Eskom Holdings Soc Ltd v Nqorile CC and Another (47122/2021) [2023] ZAGPPHC 105 (28 February 2023)





IN THE HIGH COURT OF SOUTH AFRICA

GAUTENG DIVISION, PRETORIA


  1. REPORTABLE: No

  2. OF INTEREST TO OTHER JUDGES: No

  3. REVISED

28 February 2023

DATE SIGNATURE







Case Number: 47122/2021


In the matter between:


ESKOM HOLDINGS SOC LIMITED

Plaintiff



And




NQORILE CC


MOKGOSI SPIHIWE MALEPANE MAKHANYE PULE



First Defendant


Second Defendant




This judgment is issued by the Judge whose name is reflected herein and is submitted electronically to the parties/their legal representatives by email. The judgment is further uploaded to the electronic file of this matter on CaseLines by the Judge or her Secretary. The date of this judgment is deemed to be 28 February 2023.


JUDGMENT



COLLIS J:



INTRODUCTION

1. On 17 September 2021,1 the plaintiff issued summons against the first and second defendants, which summons was served on the defendants on 12 July 2021.

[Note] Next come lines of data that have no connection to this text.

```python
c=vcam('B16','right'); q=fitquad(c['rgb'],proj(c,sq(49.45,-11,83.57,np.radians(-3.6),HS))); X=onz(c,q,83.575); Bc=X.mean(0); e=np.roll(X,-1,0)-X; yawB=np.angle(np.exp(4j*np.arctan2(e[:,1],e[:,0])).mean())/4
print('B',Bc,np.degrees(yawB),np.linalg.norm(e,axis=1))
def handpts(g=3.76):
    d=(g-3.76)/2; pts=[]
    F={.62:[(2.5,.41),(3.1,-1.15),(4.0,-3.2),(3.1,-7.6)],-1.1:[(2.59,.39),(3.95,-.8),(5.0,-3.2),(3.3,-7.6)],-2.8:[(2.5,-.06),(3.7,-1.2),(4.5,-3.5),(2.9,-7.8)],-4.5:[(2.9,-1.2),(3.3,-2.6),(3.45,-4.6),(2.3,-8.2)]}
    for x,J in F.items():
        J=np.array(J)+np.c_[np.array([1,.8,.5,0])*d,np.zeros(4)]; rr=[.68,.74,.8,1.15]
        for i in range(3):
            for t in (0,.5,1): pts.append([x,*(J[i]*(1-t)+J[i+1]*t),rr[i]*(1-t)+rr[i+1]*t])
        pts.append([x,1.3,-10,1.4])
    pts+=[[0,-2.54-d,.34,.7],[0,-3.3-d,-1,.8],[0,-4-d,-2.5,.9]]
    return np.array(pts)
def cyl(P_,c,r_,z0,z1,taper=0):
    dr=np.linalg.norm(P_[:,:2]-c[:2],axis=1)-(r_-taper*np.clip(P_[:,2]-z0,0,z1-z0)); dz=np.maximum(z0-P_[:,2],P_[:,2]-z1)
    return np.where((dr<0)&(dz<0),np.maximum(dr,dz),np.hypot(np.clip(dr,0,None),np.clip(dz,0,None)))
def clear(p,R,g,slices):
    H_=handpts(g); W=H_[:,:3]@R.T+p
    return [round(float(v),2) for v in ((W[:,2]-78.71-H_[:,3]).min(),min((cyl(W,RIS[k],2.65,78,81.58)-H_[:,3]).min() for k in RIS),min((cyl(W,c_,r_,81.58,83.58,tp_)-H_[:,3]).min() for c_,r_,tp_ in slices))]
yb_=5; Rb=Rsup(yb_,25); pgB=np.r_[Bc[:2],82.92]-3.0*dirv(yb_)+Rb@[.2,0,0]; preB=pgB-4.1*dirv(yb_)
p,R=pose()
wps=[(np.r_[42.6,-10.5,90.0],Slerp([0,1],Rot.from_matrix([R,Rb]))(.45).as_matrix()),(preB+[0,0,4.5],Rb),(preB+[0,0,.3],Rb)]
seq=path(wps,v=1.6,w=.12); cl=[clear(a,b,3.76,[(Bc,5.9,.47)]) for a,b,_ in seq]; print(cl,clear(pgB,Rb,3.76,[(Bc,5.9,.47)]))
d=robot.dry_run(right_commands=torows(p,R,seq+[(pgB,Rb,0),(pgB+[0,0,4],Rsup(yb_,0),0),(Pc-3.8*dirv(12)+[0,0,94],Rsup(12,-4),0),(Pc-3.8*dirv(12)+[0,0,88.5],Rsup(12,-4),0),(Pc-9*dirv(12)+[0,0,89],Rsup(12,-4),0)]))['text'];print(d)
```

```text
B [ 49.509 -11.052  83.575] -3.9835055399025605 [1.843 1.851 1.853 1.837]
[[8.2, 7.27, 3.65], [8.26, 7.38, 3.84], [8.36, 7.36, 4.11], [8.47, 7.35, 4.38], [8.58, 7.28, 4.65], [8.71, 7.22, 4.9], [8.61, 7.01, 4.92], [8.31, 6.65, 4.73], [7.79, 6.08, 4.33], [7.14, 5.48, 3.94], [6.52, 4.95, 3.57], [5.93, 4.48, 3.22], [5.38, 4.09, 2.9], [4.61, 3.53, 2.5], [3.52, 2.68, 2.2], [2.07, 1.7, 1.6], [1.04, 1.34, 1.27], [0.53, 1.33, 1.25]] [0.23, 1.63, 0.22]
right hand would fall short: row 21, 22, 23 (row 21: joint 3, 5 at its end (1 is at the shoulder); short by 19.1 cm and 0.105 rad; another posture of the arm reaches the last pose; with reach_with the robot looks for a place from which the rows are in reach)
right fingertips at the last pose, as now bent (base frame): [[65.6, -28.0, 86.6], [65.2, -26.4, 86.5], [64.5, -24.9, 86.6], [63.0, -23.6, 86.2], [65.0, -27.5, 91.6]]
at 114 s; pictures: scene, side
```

2. Upon service of the summons, the defendants entered an appearance to defend on 1 October 2021 and proceeded to file their plea on 11 November 2021. Thereafter the plaintiff applied for summary judgment on 1 December 2021. The application is opposed by both defendants.



BACKGROUND

3. Between the parties, the dispute arises from an agreement concluded between the first defendant and the plaintiff for the supply of electricity to the first defendant’s property, located at Stand 20 Shetlands, Street, Heathcliff Manor. Both the defendants consumed electricity supplied to it by the plaintiff.



4. It is common cause amongst them that the supply of electricity is regulated in terms of Eskom’s Standard Conditions of Supply for Small Suppliers with conventional metering.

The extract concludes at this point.